It is still a mugs game to compare the US (or Canada) with the U.K. For Nationals numbers. The main reason is simply distance. It takes at least a couple days to drive coast to coast in North America and there aren't as many people willing to do that anymore. However, there are still some decent Laser fleets at larger regionals (East Coast had some good March events in Florida). And the Scows draw well in the Midwest. Lightnings had 70 at their NAs in North Carolina last year. And, if the Aero can count three rigs, then the Lightnings should be able to count sailors.
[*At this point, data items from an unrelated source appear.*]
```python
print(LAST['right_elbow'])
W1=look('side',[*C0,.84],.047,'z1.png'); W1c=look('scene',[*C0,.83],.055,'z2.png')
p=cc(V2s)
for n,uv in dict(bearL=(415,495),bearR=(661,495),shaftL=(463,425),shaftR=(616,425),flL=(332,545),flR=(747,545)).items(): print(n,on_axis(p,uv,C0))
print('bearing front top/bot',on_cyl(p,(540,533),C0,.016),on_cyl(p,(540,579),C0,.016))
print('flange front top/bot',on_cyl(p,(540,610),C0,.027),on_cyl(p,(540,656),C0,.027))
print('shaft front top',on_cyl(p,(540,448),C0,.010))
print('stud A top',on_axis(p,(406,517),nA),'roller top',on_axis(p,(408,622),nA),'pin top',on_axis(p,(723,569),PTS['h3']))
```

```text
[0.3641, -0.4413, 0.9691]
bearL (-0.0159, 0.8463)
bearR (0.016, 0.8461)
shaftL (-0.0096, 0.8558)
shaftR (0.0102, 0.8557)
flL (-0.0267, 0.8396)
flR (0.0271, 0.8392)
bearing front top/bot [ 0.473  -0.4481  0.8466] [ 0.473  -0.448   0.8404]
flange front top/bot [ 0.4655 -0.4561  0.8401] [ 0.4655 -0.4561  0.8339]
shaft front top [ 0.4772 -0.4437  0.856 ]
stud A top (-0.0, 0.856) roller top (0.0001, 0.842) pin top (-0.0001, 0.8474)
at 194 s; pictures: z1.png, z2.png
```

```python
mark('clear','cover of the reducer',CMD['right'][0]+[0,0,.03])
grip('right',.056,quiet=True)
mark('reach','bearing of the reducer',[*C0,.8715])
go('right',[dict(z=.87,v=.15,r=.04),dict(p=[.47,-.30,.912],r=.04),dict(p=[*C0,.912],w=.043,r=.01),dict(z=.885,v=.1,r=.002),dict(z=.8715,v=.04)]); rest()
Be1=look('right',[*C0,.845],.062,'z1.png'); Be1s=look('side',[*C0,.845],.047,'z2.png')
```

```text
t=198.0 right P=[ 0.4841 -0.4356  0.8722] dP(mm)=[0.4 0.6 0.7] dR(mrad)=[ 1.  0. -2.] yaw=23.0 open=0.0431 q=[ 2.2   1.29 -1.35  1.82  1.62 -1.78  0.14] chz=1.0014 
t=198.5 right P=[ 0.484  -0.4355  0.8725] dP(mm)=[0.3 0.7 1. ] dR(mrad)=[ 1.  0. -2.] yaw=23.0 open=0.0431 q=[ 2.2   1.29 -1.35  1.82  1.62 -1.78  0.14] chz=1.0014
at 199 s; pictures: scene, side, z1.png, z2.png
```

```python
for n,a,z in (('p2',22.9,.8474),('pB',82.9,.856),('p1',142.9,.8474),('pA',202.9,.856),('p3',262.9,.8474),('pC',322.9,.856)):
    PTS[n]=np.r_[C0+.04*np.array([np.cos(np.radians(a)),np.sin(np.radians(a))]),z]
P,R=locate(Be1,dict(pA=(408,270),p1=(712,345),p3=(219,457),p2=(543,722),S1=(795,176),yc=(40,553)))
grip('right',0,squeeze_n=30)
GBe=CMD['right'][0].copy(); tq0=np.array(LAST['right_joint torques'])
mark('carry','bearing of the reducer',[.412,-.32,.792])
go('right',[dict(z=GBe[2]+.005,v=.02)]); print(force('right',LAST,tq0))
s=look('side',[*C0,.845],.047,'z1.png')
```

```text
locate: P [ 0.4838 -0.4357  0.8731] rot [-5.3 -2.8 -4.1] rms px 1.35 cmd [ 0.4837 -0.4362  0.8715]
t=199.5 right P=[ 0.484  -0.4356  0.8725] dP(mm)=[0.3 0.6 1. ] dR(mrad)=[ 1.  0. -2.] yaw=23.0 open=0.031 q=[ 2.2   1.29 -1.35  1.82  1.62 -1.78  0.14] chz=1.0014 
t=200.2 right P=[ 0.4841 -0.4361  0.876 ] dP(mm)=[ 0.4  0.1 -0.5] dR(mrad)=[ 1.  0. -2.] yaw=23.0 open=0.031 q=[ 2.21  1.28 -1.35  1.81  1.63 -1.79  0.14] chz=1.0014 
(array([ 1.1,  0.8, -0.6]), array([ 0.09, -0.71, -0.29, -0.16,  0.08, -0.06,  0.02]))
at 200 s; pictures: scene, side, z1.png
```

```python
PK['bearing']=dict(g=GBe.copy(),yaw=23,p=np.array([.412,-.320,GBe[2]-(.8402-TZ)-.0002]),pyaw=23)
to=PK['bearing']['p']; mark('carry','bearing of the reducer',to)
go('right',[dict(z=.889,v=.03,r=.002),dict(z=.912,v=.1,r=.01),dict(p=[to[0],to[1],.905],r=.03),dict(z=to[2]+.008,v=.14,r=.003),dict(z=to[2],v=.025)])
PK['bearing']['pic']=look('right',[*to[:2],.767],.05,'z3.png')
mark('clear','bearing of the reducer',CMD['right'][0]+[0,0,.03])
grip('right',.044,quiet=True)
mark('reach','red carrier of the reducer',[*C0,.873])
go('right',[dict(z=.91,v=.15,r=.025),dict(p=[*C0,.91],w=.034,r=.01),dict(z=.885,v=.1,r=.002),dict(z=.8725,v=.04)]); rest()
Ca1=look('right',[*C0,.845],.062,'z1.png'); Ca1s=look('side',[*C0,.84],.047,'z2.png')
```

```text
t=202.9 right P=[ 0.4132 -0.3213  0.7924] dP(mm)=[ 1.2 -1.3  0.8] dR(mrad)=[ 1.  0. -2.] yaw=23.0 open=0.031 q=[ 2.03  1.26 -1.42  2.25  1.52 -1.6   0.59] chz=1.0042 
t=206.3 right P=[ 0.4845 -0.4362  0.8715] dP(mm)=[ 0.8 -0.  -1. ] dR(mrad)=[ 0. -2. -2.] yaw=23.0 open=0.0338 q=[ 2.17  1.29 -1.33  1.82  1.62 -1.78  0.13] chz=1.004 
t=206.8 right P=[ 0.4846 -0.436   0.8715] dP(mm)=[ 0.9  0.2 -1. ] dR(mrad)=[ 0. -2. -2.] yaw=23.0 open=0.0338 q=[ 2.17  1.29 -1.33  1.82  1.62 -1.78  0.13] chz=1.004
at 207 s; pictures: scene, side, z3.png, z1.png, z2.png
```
So that's 210! :P

I think you can overstate the geographical challenge that North America has in achieving attendances at regattas comparable to the UK.

Sure it's a long drive from Seattle to Florida or from Boston to San Diego, but the north-east of the US is very comparable to the UK in population and geography, and ought to be able to (and sometimes does) attract large numbers of sailors to major regattas.

Population of UK = 65 million
Distance from Edinburgh to Weymouth = 460 miles

Population of NY, PA, NJ, MD, VA, MA and CT = 77 million
Distance from Boston to Annapolis = 430 miles

And having spent my sailing "career" partly in the UK and partly in the north-eastern US, I would say that there are parts of New England and the Mid-Atlantic states (Narragansett Bay and the Jersey shore for example) that have just as high a density of sailing clubs as the southern UK does.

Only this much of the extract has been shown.